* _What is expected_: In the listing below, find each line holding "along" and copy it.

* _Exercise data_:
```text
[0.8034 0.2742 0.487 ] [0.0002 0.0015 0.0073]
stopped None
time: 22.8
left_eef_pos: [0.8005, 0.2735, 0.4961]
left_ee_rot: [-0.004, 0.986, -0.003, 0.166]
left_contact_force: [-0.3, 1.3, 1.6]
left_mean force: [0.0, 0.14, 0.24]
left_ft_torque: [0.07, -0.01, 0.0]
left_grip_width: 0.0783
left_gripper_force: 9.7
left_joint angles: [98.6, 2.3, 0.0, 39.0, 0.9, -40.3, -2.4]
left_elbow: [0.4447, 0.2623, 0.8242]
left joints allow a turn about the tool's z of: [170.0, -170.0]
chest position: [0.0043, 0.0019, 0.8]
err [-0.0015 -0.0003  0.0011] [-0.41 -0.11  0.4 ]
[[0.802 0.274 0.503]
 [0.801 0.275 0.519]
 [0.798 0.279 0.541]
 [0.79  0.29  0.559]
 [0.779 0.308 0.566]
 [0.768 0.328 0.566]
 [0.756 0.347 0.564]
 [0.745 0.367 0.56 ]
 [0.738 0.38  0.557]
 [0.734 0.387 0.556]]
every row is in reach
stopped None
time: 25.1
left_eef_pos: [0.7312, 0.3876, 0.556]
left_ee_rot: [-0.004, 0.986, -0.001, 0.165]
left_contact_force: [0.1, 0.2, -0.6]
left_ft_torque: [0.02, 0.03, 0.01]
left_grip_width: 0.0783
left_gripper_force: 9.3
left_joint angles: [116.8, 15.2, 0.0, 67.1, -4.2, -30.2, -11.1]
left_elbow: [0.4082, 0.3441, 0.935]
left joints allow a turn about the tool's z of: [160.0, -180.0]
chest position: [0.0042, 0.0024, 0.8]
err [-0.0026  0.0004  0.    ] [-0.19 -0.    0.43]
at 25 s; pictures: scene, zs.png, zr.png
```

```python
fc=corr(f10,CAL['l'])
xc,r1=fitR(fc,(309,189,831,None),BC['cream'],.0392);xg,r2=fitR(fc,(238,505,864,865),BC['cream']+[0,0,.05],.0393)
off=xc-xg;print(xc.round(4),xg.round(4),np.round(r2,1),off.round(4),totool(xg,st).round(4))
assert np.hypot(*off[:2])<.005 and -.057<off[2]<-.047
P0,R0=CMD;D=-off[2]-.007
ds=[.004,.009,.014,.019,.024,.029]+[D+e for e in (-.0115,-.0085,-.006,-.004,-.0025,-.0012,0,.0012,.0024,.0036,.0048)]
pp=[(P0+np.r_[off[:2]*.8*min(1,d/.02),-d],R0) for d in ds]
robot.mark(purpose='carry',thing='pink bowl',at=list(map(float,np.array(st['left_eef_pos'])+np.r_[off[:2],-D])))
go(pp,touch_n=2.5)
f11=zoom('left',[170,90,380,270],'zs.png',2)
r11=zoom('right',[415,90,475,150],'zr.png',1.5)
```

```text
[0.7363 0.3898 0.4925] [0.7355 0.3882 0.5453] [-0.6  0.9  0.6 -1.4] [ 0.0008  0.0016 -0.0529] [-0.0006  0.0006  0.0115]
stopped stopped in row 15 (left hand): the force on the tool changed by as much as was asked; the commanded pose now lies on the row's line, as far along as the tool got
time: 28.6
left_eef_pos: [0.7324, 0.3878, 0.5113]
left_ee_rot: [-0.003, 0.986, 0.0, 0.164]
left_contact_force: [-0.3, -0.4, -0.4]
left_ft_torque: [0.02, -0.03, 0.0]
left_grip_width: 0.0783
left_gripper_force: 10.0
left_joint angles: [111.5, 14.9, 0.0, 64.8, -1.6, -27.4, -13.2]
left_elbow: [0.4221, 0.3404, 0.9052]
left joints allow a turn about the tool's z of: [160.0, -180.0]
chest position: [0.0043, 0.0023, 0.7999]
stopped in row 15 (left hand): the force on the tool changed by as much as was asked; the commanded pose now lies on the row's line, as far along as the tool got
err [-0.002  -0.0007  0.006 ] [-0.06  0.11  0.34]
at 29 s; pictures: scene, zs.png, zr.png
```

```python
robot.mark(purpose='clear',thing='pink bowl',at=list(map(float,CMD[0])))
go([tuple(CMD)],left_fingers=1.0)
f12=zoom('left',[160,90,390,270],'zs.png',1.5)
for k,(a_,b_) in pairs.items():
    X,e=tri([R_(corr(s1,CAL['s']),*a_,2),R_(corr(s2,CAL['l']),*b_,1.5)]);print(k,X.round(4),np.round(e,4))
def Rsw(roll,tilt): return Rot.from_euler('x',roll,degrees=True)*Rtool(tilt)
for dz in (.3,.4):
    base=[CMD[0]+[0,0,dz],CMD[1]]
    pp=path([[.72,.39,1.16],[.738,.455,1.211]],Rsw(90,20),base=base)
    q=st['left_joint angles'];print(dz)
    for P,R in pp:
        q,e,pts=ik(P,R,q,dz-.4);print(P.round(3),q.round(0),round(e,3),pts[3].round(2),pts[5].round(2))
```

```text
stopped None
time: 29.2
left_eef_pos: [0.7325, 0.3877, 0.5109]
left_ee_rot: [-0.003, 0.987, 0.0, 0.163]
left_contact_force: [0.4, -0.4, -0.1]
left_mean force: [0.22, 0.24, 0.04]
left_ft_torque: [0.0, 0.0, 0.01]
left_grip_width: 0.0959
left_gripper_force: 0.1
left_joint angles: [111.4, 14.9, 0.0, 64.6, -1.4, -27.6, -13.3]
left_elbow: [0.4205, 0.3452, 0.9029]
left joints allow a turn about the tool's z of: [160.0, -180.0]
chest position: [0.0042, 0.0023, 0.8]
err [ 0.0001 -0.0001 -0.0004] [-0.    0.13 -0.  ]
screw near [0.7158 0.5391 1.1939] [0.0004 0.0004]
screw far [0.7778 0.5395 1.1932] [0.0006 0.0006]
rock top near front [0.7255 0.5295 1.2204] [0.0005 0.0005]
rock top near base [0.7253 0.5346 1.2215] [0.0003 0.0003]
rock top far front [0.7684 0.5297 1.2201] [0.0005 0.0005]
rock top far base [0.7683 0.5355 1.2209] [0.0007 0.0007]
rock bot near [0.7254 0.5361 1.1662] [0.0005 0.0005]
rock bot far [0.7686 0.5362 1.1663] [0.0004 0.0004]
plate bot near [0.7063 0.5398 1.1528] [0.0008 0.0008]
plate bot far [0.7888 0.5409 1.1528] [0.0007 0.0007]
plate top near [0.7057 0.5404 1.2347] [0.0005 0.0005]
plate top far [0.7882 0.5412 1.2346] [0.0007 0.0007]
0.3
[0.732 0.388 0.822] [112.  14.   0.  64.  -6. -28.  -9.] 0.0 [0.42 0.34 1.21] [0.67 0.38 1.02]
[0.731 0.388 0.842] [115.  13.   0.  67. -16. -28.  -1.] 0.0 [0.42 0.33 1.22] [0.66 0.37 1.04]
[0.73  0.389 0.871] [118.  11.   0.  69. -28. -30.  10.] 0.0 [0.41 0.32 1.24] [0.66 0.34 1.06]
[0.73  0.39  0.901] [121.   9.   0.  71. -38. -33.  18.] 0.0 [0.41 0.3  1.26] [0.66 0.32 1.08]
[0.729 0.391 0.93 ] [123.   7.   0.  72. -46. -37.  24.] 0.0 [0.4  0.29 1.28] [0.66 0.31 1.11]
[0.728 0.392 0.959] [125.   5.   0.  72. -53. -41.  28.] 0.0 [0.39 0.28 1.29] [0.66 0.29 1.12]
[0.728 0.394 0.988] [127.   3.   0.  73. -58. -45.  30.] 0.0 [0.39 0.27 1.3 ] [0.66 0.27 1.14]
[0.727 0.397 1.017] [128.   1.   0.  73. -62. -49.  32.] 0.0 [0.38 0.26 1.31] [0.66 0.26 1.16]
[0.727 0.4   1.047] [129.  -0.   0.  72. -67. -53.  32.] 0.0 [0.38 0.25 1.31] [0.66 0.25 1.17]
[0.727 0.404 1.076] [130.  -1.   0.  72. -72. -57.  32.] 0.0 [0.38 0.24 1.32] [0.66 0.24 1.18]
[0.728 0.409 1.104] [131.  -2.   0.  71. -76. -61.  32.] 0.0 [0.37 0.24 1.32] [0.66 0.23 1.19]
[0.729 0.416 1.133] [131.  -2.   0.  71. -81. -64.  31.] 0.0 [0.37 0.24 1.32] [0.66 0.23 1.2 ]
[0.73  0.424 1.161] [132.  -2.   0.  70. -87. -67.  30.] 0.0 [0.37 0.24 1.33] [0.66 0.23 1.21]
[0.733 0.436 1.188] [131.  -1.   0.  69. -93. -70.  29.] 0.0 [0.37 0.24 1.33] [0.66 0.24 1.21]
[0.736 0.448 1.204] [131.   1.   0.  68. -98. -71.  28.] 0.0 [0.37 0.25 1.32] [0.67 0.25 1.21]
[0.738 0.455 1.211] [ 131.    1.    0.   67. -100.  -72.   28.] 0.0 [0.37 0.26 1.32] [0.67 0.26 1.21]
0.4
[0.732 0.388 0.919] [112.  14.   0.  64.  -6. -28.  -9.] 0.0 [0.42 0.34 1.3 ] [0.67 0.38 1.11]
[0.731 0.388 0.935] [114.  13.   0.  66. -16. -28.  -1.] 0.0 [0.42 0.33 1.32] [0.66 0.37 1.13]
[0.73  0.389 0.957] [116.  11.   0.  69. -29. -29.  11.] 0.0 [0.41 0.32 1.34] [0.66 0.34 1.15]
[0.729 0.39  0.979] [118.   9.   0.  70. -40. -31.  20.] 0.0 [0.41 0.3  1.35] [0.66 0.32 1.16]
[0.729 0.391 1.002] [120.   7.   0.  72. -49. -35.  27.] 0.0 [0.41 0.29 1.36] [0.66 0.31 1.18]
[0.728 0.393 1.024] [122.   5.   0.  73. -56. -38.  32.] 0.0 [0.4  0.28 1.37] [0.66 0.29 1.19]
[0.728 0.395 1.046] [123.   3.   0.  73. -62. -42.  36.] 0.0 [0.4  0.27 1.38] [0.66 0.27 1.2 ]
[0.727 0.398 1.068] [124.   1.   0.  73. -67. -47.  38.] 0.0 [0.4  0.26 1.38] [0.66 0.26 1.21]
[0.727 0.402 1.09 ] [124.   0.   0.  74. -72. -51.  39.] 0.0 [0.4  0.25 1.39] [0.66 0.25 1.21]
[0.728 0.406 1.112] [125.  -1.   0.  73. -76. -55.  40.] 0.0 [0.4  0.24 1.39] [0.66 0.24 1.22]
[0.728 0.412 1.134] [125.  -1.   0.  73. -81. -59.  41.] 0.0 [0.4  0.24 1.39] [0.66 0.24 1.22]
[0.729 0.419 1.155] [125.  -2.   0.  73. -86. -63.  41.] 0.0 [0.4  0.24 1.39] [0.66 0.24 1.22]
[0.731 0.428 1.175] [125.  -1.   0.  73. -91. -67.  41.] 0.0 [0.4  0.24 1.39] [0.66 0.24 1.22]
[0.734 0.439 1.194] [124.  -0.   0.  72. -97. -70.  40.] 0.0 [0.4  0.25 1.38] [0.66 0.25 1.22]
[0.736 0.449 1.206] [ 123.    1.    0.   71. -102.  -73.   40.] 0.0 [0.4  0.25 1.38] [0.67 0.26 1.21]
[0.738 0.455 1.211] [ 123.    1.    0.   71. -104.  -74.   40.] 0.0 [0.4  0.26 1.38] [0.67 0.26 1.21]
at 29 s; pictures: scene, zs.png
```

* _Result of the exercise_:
stopped stopped in row 15 (left hand): the force on the tool changed by as much as was asked; the commanded pose now lies on the row's line, as far along as the tool got
stopped in row 15 (left hand): the force on the tool changed by as much as was asked; the commanded pose now lies on the row's line, as far along as the tool got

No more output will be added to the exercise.